October 22nd, 2009, 7:06

Hi Guy

sorry for my english, i speak a little.
I'm french.


My SSD is very slow and I had trouble installing windows above or another operating system.

can you tell me if it is possible to completely erase an ssd "SSDPAM0008G1EA" ??

I have try to wipe with hdderase 4 , it does'nt work.
HDDERASE detects my disk to S0 but
HDDErase asks me to disable AHCI in bios, but no AHCI mode in bios :(

can you help me ?

thank a lot
Acris

Re: to wipe SSDPAM0008G1EA

October 22nd, 2009, 8:04

The problem is elsewhere .

1) If you expect same speed as a HDD, even 5400 RPM, forget it.

2) 99,99% it is used on a netbook. I said all.

3) This SSD (Intel) has shown high latency time. And be careful when reading the technical specs or advertising - things are not always so simple.

4) Likely, you have used the netbook or the SSD like a normal PC or the SSD like a HDD. SSDs are NOT intended and cannot withstand (actually, but it will be the same for many many years) too many write cycles.
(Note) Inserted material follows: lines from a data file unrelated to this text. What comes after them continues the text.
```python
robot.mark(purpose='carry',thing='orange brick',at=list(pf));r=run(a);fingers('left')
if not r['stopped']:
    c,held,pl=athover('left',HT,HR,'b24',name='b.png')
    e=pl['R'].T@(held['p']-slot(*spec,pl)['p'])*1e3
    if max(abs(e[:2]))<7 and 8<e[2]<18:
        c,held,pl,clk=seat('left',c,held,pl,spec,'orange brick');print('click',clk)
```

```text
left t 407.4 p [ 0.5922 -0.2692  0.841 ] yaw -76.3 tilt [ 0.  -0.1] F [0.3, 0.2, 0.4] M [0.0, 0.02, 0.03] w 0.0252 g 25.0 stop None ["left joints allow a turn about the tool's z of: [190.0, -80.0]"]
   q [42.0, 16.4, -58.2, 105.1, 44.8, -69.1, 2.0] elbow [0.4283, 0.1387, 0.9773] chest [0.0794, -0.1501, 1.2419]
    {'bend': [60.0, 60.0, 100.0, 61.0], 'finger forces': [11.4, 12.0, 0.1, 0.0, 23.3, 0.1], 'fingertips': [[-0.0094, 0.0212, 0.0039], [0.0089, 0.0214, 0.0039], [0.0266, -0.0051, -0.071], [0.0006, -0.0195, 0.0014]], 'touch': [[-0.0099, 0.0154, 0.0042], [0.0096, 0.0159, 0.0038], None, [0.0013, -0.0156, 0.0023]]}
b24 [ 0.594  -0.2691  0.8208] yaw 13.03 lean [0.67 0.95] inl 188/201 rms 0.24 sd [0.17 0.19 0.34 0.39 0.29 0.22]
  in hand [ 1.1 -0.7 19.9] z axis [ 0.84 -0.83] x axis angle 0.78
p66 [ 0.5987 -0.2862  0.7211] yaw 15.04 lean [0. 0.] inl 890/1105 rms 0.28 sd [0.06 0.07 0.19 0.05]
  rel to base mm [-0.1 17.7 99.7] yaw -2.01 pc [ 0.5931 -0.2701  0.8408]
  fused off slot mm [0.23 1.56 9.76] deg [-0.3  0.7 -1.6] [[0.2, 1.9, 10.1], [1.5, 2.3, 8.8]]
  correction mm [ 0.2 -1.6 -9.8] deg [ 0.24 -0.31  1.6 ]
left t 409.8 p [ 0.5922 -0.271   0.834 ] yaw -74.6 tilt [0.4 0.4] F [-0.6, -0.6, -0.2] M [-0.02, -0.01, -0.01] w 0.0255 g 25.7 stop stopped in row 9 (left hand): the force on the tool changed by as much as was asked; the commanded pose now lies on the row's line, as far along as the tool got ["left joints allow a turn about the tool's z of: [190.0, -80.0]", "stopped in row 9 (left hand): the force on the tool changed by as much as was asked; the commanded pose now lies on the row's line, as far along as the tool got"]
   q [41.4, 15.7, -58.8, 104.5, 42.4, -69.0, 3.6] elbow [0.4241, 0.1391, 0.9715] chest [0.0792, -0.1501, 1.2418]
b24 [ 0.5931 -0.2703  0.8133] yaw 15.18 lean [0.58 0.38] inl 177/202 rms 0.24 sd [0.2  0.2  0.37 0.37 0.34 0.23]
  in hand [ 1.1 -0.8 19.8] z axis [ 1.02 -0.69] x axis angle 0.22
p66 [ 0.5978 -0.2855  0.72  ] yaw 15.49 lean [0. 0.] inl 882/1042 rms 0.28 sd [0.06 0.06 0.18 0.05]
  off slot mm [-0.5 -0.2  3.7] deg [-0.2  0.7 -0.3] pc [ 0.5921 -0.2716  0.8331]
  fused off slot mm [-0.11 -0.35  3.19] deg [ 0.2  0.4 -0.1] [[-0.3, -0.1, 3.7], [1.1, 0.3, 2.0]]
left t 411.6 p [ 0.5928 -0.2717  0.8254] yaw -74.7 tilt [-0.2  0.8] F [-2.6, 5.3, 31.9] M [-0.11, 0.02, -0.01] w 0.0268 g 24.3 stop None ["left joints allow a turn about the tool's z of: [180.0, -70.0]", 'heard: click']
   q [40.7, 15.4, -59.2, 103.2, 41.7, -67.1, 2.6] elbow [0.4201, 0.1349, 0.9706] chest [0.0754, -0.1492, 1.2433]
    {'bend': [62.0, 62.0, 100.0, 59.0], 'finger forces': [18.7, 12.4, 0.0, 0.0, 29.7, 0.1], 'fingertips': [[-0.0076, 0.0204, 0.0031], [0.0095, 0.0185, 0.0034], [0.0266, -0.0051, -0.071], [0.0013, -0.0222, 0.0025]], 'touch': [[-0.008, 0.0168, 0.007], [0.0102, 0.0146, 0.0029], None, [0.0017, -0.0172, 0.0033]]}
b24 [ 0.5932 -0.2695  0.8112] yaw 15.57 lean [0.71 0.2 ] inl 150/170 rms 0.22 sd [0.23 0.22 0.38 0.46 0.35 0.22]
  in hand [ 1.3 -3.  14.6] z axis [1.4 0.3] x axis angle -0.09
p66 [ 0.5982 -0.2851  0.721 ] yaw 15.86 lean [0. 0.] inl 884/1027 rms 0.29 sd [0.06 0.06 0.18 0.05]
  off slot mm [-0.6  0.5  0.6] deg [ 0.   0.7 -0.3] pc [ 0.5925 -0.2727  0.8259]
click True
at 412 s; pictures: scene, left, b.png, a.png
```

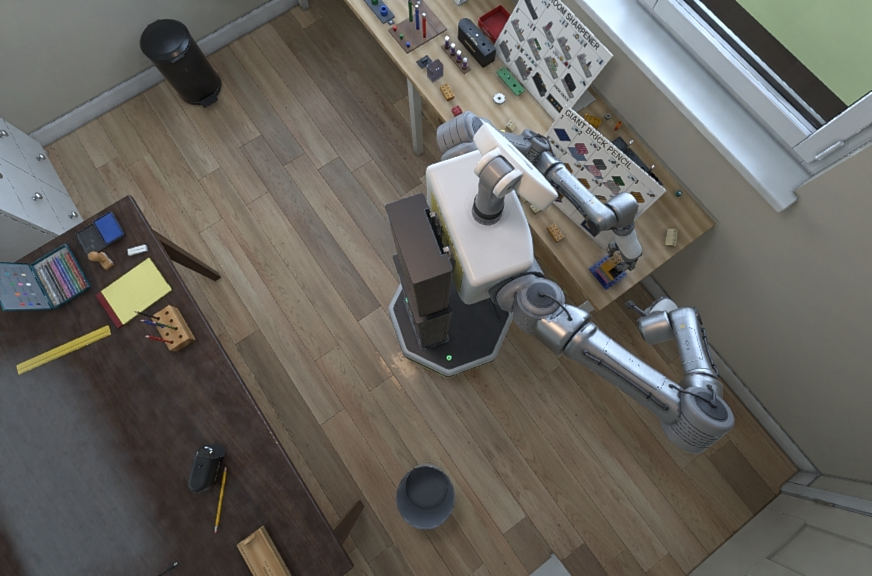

If you were using paging or something that frequently wrote on it, it is worn. It happens quicker than you think (on industrial PCs SSDs are used with non-paging OS and special techniques are used to implement external, 2nd-layer wear leveling algo).

5) With the Intel latency time, Windows seems "frozen".

6) Conclusion : if initially it was acceptable, either you have worn it or something is misconfigured on the netbook, or something else was added to the system. Hope it is only a SW problem, but I am very doubtful - I hear dozens of people whining about their SSDs every day.

7) You need special tools to analyze and eventually fix problems on SSDs. If you want, we can analyze and eventually fix it if it is not beyond repair, you can judge if it is worth or not.